Lontano dalle stucchevoli pedanterie di analoghi volumi , questa Storia valsesiana sarebbe piaciuta sicuramente a Indro Montanelli che, come noto, aborriva i “mattoni” dei cattedratici. Enrico Rizzi sa invece coniugare il rigore scientifico con una narrazione avvincente e godibilissima nella quale scorrono episodi e personaggi dalla preistoria alla fine dell’Ottocento. Il tutto con il valore aggiunto di numerose pergamene inedite e delle trascrizioni dei manoscritti dell’abate Carestia. È quindi una storia in molte parti nuova, che scorre, come il Sesia (o la Sesia) attraverso i millenni dalle “celtiche foreste” dell’antichità, ai medioevali conti di Biandrate, fino a fra’ Dolcino, un misto di mito e realtà. Naturalmente ampio spazio è dedicato alla fondazione della “Gerusalemme valsesiana” e ai grandi artisti locali che l’hanno ornata. Uomini e soldati, battaglie e briganti, contrabbandieri e avventurieri. Ma anche i “conquistatori” pacifici come i Walser che invece delle armi portavano soltanto gli attrezzi del loro faticoso lavoro per modellare proficuamente le terre alte.

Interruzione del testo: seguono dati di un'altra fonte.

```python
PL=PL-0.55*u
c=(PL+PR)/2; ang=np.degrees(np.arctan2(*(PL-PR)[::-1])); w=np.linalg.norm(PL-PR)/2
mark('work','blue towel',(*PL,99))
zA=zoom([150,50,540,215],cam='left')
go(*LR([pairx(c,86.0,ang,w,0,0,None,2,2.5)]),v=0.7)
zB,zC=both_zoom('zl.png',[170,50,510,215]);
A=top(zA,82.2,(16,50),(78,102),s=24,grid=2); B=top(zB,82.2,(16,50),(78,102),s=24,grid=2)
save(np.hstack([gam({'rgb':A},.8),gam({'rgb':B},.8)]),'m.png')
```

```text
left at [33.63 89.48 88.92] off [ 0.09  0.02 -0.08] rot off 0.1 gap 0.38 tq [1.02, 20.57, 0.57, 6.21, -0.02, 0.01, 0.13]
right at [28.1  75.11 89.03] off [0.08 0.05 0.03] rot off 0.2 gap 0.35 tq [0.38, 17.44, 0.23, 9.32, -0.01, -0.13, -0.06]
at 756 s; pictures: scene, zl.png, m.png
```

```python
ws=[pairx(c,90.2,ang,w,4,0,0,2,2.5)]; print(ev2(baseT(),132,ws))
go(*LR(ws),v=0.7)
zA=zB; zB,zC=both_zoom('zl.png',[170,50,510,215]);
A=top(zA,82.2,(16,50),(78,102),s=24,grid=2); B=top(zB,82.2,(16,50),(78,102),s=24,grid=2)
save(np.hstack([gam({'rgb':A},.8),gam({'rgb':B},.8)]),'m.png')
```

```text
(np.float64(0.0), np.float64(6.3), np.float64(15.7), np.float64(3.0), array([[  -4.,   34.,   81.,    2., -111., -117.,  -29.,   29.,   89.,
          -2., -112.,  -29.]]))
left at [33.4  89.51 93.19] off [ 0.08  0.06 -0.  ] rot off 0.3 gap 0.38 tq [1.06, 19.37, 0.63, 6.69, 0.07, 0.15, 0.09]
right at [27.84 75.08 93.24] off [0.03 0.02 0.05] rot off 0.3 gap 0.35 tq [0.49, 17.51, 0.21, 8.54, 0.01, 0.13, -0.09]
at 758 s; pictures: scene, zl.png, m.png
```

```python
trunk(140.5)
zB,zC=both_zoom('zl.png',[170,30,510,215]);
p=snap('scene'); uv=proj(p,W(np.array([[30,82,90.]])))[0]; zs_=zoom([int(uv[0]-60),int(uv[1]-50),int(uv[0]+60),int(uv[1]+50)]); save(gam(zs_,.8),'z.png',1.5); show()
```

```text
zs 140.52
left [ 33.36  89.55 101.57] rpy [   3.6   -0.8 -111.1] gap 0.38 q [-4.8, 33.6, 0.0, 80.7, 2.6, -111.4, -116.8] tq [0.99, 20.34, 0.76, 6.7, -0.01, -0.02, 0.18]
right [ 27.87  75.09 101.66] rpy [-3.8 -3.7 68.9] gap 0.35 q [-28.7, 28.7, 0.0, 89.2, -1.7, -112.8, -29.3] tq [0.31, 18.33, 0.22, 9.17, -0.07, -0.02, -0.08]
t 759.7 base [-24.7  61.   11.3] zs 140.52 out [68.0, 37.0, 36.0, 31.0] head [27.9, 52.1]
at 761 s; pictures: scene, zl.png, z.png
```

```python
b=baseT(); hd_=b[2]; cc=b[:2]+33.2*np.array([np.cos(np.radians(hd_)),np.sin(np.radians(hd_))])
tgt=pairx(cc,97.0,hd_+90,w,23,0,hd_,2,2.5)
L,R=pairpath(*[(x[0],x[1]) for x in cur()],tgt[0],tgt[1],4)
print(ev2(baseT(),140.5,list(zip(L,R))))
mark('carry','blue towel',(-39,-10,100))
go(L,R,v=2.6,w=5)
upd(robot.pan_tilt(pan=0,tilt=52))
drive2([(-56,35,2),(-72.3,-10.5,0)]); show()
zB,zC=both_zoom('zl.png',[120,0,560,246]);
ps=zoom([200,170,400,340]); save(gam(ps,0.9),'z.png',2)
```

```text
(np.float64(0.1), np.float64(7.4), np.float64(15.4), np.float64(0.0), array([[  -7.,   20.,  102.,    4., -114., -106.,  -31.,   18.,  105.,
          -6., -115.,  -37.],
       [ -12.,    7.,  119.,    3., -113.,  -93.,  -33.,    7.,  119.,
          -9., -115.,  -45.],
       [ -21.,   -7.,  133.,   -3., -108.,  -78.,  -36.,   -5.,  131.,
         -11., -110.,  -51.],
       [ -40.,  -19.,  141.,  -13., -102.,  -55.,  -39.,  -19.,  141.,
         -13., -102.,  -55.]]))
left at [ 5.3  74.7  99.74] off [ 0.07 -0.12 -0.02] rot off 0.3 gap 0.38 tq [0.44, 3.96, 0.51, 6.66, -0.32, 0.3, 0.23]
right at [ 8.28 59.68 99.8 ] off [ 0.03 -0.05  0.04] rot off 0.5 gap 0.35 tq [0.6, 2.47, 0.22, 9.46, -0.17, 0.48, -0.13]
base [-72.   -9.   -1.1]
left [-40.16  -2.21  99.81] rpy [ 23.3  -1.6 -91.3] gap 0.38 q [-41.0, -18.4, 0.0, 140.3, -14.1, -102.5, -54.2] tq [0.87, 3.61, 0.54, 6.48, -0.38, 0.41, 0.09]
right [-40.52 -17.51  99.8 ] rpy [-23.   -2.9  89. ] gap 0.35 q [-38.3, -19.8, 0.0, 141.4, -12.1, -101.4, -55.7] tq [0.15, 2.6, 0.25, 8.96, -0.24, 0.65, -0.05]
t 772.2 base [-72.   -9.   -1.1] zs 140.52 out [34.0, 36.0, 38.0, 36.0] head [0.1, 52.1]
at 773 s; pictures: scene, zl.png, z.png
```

Nel ‘700 c’è il passaggio amministrativo dalla Lombardia al Piemonte con le sue conseguenze. E infine, dopo Napoleone, ecco l’arrivo del turismo e la conquista del Rosa , che non parla soltanto inglese, ma soprattutto valsesiano grazie all’abate Gnifetti e agli “ecclesiastici intellettuali” come Pietro Calderini, Antonio Carestia e Giuseppe Farinetti.

Ogni capitolo si chiude con un corposo orientamento bibliografico e con le prospettive della ricerca. È un complemento che, già da solo, dà l’idea della monumentale ricerca archivistica dell’autore.